Germany receives the worst corruption index score since 2014
Transparency International has just released its annual World Corruption Index, granting Germany the worst score in almost 10 years. But what has happened over the past decade in politics for Germany’s perceived corruption to rise?
Germany awarded 10th place in international corruption index
“In the past 10 years, Germany has not made progress with the fight against corruption," Margarete Bause, a representative of Transparency International, told Süddesutsche Zeitung when the NGO’s index was published on Tuesday.
The annual index assesses 180 countries, using surveys to measure perceived corruption in politics and administration. The higher the score, from one to 100, the less corrupt a country is deemed to be.
Denmark, Finland and New Zealand topped this year's ranking, with Denmark being awarded a squeaky-clean rating of 90 points, while both Finland and New Zealand received 87. Norway, Singapore and Sweden followed, where minimal political dirty laundry granted them respective 84, 83 and 83-point rankings.
In order of appearance, Switzerland, the Netherlands, Luxembourg and Germany completed the top 10 least corrupt countries according to Transparency International. Perceived corruption in Switzerland has seen quite a dramatic drop since 2020, and the same goes for Luxembourg. In the Netherlands and Germany, ratings have been more consistent over the past 10 years. Nevertheless, Germany’s 79 points returned the federal republic to 2014 levels of perceived corruption.
Somalia, Syria and South Sudan were ranked by Transparency International as the three countries where corruption is perceived to be most prevalent in politics and administration.
Why do people think Germany is corrupt?
So what has actually been going on in Germany for the survey respondents to perceive that the country’s politicians and administrative workers may be guilty of nefarious behaviour? “Scandals like the mask affair or CumEx have weakened trust in the integrity of politics and economics, “ Bause told Süddesutsche Zeitung.

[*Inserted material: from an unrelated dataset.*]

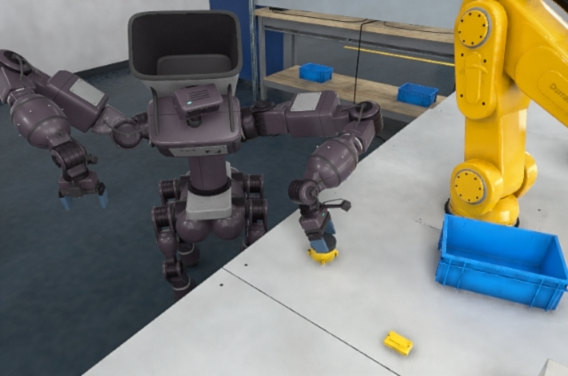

Bause is referring to two scandals that have rocked German politics in recent years. During the wave of coronavirus in the winter of 2021, two CDU politicians were accused of accepting a 650.000-euro bribe from mask production companies in exchange for political lobbying. Both politicians resigned shortly after German police began investigations against them, but were found not guilty by a judge in Munich. Despite the verdict, Bause believes the so-called Maskenaffäre (mask affair) could have contributed to further doubts about shaky morals in German politics.

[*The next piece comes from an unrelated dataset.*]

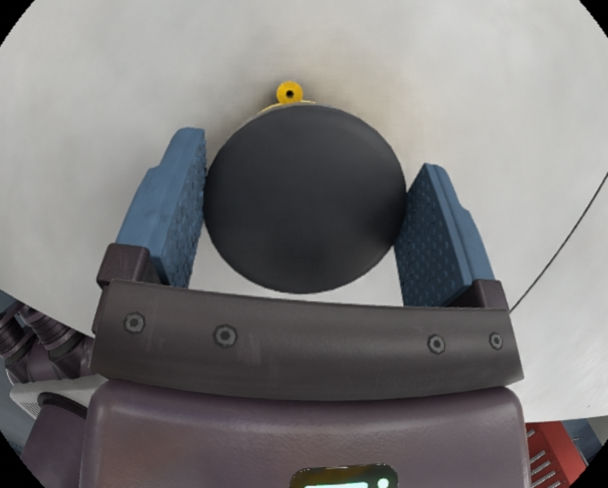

Equally implicating for German politicians and financiers is the CumEx scandal, an ongoing investigation by European media platforms into tax fraud across eight northern European countries. Germany’s investigative journalism organisation Correctiv suggests that banks, stock traders and lawyers fraudulently withdrew an estimated 36 billion euros from the German treasury. The money was then used in financial trades where multiple traders were reimbursed for tax money which was only paid once.
Russian actors in German corruption
On the international stage, Transparency International argues that Putin’s invasion of Ukraine can be used as a good example of the long-term impact of corruption in Germany. “Over years Russia built up a network of influence at federal and state level with the aid of massive financial resources,” Alexandra Herzog, another Transparency International representative, told Süddesutsche Zeitung.
“Examples include lucrative positions for former chancellor Gerhard Schröder, support for AFD politicians, and funding for the government-owned Climate and Environmental Protection Foundation and disinformation campaigns. This is exactly why Russia can succeed in influencing political decisions, for example in energy policy, and strengthen its geostrategic position,” Herzog concluded.